2 Hobson: heh...that guy very sly;)) In 3 part il consider kernel with equally
ellements and say that is easy to optimise;)
But kernel always have different values.;)
# 8 Re: Convolution-algoritms.Filters!
(ps: not always but usually)
# 9 Re: Convolution-algoritms.Filters!
I thought that for gaussian blur mask is filled with ones, but maybe thats just some special case, I am not an expert with image processing.
Anyway, did part 3 of this tutorial improve your performance?
Hob
Hobson at 2007-11-10 3:58:40 >
# 10 Re: Convolution-algoritms.Filters!
2 Hobson:
Gauss kernel consist of values of Gauss function ( exp(-x^2/2*sigma^2) . If you want make low freq Gauss filter you do convolution kernel with signal(image pixels). If kernel consist of ones it easy to optimise but this is not suit for my work.
# 11 Re: Convolution-algoritms.Filters!
Is the gaussian blur applied per channel (e.g. one for red, one for G and 1 for B) or does it take a function of the 3?
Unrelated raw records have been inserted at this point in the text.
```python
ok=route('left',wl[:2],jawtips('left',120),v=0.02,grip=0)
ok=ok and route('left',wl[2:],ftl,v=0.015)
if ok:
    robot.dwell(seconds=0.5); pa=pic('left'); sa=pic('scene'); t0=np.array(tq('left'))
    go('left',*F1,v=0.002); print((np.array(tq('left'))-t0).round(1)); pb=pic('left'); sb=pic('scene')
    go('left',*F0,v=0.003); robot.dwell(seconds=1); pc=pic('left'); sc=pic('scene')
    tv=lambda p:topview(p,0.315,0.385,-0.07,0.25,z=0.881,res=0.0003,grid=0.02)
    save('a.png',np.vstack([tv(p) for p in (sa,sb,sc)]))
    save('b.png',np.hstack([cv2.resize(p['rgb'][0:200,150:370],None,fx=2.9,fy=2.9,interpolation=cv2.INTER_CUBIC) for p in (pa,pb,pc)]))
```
If it is the first, and you consider a channel of 8 bits max (which is common for jpeg) you can maybe precalculate the 256 values of your gauss function in an array ; then to apply the function to a channel you get the value from a simple call to values[i], 'exp' being expensive...
Just a suggestion as I'm not an expert in this.
regards
# 12 Re: Convolution-algoritms.Filters!
Why don't you try apply the filters in the frequency domain? To do this you have to Fourier transform the image, then multiply the Fourier with the filter frequency function and finally re-tranfsofm the result to have it in the spatial domain. Frequency domain filtering is generally faster than filtering in space (or time for audio signals) domain.
Regards,
Theodore
# 13 Re: Convolution-algoritms.Filters!
To be more accurate:
Convolution in the spatial domain requiers M^2 * N^2 complexity, where N is image size and M is filter size.
Filtering in the spatial domain requiers:
- 2 FFTs (one for image: 2N^2 * logN and one for the filter: 2M^2 * logM).
- one matrix multiplication (element by element): N^2
- 1 IFFT of the result: 2N^2 * lonN.
The fft of the filter has to be resized to NxN, but resizing has no complexity
Thus, the total complexity of frequency domain 2-D filtering is:
4N^2*logN + 2M^2*logM + N^2.
I have made a graph using matlab that shows the complexities for different M and N values. Particullarly, I have chosen N to varay from 10 to 1000 and M to take values 3, 7 and 15.
RED lines represent the complexity of the freq. domain filtering and
BLUE lines represent the complexity of the spatial domain filtering.
As you can probably see, there is only one red line: this is NOT an error, but it implies that freq. domain filtering is not affected by M (not for small changes of M). This is another pro of the freq. domain filtering. Also, it is obvious that freq. domain filtering is slower ONLY in the 1st case (M = 3).